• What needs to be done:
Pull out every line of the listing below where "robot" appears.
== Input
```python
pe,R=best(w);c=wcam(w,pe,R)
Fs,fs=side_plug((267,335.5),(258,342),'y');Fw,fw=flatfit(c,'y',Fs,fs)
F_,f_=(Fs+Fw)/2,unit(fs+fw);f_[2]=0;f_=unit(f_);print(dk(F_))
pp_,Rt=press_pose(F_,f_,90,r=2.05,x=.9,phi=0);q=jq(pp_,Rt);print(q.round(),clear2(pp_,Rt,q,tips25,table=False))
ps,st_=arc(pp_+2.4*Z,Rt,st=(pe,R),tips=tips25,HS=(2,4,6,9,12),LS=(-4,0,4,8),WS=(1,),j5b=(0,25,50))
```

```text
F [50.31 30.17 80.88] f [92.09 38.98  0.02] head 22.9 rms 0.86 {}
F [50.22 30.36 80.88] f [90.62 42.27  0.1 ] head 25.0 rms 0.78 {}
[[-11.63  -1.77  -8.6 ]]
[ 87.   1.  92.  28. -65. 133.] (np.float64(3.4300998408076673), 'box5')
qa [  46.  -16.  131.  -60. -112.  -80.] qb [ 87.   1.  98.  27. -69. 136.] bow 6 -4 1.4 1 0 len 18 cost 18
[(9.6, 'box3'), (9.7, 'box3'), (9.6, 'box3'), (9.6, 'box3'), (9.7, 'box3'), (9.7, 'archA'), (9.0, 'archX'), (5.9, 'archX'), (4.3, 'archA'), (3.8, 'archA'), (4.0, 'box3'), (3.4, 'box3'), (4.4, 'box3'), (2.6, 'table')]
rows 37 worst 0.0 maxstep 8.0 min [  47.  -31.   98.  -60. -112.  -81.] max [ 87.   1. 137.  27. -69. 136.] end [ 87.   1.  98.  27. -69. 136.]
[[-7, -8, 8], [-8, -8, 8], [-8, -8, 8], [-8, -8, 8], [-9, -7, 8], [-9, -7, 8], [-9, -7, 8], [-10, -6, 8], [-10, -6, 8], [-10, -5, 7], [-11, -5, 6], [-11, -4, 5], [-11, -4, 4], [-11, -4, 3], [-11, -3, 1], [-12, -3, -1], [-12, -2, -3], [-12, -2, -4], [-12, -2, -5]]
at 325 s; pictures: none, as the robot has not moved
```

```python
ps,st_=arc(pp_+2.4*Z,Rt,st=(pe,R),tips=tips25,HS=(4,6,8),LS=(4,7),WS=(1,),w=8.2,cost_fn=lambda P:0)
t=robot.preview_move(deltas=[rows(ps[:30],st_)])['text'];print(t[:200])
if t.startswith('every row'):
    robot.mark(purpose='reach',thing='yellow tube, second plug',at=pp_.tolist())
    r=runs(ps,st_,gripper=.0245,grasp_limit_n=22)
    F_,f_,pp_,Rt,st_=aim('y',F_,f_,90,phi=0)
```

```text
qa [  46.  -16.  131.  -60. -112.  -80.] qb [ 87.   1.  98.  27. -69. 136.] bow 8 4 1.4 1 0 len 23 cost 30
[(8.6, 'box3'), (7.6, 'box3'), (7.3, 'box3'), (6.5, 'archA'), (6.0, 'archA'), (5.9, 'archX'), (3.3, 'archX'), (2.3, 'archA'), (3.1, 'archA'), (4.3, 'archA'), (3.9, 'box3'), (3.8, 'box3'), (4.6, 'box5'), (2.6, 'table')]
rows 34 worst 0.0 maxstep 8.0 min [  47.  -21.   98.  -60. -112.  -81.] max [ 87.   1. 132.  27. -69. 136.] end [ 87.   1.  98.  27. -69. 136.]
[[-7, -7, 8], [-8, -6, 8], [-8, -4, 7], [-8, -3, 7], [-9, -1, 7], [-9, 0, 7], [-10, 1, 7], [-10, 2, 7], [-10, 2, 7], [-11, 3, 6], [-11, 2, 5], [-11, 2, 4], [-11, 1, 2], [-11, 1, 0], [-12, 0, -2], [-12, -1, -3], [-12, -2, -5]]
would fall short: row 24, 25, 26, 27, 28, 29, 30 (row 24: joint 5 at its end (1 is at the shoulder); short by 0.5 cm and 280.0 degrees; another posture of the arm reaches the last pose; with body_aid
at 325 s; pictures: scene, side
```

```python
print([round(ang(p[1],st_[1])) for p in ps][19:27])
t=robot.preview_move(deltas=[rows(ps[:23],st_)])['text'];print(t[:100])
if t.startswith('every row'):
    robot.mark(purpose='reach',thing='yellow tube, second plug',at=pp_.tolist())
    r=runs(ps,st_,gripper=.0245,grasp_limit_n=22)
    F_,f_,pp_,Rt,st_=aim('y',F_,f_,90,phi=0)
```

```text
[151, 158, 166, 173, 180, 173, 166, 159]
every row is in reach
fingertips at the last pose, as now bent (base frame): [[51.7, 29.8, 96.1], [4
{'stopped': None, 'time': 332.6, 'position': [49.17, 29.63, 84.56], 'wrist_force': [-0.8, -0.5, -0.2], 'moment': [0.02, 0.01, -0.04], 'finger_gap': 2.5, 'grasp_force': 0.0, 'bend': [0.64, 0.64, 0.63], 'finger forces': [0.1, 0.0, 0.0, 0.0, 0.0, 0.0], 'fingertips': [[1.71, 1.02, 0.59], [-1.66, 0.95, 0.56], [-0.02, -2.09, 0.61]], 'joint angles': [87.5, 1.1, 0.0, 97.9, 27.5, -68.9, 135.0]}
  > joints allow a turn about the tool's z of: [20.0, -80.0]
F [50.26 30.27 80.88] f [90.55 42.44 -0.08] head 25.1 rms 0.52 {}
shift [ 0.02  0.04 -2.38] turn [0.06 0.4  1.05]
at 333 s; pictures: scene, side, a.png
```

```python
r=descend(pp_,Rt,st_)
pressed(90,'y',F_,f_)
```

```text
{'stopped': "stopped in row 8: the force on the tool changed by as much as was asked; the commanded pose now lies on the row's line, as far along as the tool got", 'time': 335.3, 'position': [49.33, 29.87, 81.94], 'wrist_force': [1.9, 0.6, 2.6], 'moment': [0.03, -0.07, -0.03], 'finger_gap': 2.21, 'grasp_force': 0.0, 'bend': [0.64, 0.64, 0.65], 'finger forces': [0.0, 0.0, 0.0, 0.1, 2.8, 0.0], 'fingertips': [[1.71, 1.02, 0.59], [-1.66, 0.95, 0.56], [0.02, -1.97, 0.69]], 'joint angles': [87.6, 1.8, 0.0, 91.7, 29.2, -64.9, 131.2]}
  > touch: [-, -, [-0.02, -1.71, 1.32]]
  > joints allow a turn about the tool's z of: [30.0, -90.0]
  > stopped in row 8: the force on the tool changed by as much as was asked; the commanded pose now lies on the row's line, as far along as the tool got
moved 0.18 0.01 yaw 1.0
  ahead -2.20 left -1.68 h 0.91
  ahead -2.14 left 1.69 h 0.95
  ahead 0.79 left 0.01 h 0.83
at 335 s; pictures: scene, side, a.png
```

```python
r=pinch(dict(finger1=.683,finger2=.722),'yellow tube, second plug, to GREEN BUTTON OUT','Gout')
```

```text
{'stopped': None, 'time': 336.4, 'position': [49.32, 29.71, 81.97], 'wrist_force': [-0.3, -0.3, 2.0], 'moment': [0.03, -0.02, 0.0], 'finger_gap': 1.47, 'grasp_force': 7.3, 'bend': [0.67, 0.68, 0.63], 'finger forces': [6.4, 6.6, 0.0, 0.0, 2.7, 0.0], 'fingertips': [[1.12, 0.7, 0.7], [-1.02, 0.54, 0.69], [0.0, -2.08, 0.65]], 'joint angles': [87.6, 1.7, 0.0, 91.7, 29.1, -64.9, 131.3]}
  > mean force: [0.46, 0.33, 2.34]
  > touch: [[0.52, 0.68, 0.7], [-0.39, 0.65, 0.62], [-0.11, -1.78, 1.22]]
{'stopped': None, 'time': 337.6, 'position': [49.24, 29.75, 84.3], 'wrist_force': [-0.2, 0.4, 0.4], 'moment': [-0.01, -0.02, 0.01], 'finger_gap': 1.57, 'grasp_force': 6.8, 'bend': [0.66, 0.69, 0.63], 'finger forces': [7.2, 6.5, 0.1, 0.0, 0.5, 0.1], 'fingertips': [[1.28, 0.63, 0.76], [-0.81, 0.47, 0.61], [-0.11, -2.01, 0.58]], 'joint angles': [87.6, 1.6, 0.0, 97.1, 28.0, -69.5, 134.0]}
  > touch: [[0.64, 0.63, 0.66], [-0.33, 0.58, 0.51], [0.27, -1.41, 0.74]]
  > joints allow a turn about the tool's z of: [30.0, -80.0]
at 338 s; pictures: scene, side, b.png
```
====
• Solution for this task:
at 325 s; pictures: none, as the robot has not moved
t=robot.preview_move(deltas=[rows(ps[:30],st_)])['text'];print(t[:200])
    robot.mark(purpose='reach',thing='yellow tube, second plug',at=pp_.tolist())
t=robot.preview_move(deltas=[rows(ps[:23],st_)])['text'];print(t[:100])
    robot.mark(purpose='reach',thing='yellow tube, second plug',at=pp_.tolist())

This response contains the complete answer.